One of the girls is wearing pink boxing gloves, and all four are wearing skate shoes. Gary stops and calls out: “Feel comfortable. Look stupid. Get an attitude.” One of the girls is named Kaylee. She is an eighth grader from East Haven and wants to go into a criminal justiceprogram. She comes to the program because she thought boxing looked cool. The boy is named Rico. He boxes because he wanted to try something new instead of karate lessons.

One of the girls, a senior, the one in the pink gloves, loves the program and comes every week. “It’s a good way to stay in shape,” she says. She explains something about the program to me:

“The people who stay after school are from smart, intelligent backgrounds.” She also explains why the program doesn’t attract the kids who are likely to join gangs. “A lot of those kids like basketball.”

The after-school training is supported by Boost!, a group that works in several of New Haven’s public schools to strengthen programs according to the school’s needs. All three of the girls told me they would train with Devonne to become serious boxers. They seem already to have a sense of direction for their lives.

9) “Boxing gyms are usually not this beautiful,” Devonne tells me. “Usually, they’re a kind of refuge.” If boxing gyms are a refuge, they are a very strange kind of refuge — they protect fighters from fear of trouble in the streets by creating another kind of fear, within the ring. This is one defining aspect of sport, that it is a distraction from everyday conflict. Still, boxing is a violent distraction — it is a kind of war that you can choose to enter into. As Gary reminds me, you can choose to be a boxer. Having the choice, I think, is what you might call empowerment.
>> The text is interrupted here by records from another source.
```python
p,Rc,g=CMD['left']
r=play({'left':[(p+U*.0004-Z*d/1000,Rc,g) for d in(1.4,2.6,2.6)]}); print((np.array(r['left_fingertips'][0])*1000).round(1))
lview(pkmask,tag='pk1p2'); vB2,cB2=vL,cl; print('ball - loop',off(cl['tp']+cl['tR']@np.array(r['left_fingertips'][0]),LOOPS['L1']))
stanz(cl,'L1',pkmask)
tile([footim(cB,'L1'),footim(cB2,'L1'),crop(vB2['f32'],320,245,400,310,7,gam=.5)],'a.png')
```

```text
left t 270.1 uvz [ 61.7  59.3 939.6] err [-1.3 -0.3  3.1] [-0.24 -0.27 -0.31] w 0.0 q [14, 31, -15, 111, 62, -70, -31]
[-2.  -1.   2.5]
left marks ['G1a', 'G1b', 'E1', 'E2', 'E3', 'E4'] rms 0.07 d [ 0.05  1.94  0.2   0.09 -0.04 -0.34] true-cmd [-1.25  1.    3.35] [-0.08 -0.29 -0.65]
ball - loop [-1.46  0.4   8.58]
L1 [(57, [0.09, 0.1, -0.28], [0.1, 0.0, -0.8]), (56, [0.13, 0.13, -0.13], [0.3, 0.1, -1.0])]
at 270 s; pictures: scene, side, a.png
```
Devonne relishes creating fear. “They used to fight until they were dead,” she says, “I think we still have some of that in us.” It is true — I think the success of “The Fighter” serves to confirm that gladiatorial impulse. Devonne demonstrates to me how, before fights, she gets in a wide stance, swaggering back and forth. She jumps around and waves at her opponent to come forward. Then, she scrapes one foot, leaning forward, like a bull ready to charge. “I’m sure people are afraid of me. They’re like, ‘I’m going to die. I’m going to die right here.’”

10) A s of our last meeting, construction of the gym is going well. John DeStefano came for the groundbreaking ceremony. Devonne’s mom couldn’t come, but she promised she would be at the grand opening. Devonne is saving up for a boxing ring, the “meat and potatoes” of the gym. Most rings come without the wooden flooring, but the one she’s looking at — a used one from Kansas — already has the wood, as well as the turnbuckles and corner poles and ropes. It’s 20 by 20 feet, and it’s a competition size, so they can have shows and events. Lowe’s and Home Depot have donated materials for construction (insulation, new windows, the mirror). A police officer has donated $1200.

In the middle of the room, hanging from the ceiling, there is a bag called the Teddy Atlas, named after the boxing trainer who put a .38-caliber handgun to the head of Mike Tyson — then 15 — for touching the behind of Atlas’s 12-year-old niece. There are numbers on the bag as targets: 1 and 2 are jabs. Below them, on either side, are 3 and 4 — Devonne tells me you have to move your whole body for the hook. 5 and 6 are upper cuts, and on the top, there is 7. (“Powerful, maybe a haymaker.”)

Devonne calls out to me while I punch. “1-2 … 1-2 … 1-2 … 2, 2, 2 … 3-4.” I move my whole body for the hooks. “3-4.” Shuffle forward, shuffle back. “When you get hit, it’s only because you realize their hits aren’t effective,” she says. “This is your weapon.” She shows her fist.